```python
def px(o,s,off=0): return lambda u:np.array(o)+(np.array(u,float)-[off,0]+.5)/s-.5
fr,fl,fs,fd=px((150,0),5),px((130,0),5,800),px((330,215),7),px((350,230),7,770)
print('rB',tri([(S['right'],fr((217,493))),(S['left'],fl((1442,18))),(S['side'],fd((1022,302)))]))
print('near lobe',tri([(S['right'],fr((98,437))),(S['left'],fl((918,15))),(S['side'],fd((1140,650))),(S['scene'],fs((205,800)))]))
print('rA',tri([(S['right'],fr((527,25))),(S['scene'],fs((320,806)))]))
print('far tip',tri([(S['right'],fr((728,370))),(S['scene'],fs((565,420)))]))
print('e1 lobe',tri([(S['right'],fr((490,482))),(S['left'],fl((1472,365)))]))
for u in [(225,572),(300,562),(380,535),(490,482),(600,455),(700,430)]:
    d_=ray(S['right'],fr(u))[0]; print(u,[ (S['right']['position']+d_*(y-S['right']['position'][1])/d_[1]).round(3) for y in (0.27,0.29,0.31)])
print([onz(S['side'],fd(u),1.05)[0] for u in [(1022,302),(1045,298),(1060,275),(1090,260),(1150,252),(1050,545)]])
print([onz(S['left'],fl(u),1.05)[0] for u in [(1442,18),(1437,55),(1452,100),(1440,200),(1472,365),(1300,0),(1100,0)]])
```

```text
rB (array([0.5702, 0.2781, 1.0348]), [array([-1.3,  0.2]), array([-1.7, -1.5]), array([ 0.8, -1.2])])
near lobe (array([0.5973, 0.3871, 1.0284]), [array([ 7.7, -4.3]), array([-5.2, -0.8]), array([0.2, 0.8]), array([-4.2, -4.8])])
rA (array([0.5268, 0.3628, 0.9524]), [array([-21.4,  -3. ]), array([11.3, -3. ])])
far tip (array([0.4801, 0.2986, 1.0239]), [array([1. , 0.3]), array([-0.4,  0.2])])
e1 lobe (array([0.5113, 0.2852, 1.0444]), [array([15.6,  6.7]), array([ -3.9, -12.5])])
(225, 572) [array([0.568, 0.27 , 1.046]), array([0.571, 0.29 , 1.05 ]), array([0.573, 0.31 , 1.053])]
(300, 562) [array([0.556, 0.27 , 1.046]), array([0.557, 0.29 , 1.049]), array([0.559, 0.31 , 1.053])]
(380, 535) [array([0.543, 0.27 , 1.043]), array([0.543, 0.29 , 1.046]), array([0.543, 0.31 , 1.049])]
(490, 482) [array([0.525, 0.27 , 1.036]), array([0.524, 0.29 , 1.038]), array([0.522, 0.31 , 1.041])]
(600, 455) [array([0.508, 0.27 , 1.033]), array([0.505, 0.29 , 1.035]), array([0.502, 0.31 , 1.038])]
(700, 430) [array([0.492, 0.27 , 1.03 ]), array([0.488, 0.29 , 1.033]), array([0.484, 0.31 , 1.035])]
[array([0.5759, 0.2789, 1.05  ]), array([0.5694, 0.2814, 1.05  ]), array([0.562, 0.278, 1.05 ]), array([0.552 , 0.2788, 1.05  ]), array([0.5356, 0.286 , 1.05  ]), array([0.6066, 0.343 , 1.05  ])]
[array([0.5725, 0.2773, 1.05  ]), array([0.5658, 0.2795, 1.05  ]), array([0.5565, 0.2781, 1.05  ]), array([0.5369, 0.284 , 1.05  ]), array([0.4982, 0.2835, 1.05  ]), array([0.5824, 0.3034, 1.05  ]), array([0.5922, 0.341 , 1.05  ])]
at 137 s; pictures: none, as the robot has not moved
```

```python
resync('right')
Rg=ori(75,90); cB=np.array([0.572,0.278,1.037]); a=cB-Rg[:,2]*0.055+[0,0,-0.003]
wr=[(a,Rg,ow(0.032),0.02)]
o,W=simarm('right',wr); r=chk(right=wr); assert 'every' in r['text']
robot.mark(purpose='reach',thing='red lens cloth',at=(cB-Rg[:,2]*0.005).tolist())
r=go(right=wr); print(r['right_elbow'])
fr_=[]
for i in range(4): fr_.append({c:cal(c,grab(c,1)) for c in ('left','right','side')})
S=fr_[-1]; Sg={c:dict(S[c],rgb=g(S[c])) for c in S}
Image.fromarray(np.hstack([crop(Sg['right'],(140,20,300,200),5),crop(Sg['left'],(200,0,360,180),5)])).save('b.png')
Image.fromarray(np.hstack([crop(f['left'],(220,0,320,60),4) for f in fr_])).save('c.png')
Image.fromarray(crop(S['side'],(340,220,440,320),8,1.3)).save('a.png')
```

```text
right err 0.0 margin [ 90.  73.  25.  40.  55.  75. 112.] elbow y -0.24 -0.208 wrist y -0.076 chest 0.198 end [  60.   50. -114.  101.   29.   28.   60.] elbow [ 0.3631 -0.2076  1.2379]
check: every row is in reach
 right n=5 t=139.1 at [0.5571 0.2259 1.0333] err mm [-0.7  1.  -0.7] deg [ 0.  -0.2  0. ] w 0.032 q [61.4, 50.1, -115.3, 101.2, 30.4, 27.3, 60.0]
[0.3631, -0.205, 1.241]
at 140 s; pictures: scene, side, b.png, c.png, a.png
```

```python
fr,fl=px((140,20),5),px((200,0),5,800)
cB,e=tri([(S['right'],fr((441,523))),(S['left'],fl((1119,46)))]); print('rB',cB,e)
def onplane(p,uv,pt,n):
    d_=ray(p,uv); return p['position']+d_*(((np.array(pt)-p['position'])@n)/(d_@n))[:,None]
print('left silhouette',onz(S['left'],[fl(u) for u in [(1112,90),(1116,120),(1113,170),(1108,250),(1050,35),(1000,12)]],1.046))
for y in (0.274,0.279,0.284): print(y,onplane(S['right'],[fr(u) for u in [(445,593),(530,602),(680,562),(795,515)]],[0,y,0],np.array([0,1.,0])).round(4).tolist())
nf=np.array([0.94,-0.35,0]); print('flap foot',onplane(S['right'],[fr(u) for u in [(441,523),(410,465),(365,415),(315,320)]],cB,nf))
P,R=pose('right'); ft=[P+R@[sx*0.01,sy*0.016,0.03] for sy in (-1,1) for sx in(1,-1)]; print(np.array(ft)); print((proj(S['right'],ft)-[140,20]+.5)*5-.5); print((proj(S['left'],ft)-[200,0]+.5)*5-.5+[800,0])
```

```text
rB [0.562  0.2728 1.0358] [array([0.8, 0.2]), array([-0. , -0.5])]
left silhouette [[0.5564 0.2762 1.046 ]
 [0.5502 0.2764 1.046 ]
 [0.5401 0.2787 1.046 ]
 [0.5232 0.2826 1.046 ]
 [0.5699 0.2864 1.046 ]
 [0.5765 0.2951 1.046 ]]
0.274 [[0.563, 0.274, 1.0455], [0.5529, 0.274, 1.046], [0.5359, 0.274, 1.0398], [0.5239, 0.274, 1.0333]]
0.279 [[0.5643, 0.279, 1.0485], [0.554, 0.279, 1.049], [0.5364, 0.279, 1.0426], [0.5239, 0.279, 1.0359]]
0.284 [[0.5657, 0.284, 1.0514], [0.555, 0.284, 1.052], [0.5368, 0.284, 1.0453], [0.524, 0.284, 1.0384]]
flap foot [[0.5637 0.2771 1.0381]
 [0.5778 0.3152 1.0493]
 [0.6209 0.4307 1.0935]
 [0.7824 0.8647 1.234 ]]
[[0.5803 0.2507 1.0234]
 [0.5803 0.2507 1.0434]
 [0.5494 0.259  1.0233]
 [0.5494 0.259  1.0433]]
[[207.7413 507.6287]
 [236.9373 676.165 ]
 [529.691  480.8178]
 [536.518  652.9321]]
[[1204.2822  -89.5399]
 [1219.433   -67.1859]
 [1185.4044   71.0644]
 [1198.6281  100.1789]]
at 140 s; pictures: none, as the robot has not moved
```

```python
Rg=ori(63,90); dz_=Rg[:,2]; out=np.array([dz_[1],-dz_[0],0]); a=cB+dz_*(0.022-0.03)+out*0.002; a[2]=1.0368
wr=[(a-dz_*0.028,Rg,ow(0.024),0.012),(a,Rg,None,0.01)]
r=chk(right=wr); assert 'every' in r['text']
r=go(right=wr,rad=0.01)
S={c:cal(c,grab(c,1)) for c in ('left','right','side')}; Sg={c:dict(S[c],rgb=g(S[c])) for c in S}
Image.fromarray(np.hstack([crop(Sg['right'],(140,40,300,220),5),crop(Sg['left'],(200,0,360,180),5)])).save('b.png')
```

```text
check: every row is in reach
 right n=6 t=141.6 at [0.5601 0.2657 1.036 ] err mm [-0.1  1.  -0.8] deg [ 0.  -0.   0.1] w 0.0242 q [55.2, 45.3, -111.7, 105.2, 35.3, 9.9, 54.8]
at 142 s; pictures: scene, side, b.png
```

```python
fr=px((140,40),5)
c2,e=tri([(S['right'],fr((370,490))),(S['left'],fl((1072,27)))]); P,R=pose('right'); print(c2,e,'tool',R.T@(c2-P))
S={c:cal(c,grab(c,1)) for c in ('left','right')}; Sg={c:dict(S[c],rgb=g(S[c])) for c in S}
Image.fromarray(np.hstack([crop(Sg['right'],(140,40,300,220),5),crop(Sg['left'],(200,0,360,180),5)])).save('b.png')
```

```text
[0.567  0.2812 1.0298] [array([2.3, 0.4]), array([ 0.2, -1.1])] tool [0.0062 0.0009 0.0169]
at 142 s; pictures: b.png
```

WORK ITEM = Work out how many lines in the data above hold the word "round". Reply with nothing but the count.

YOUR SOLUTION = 2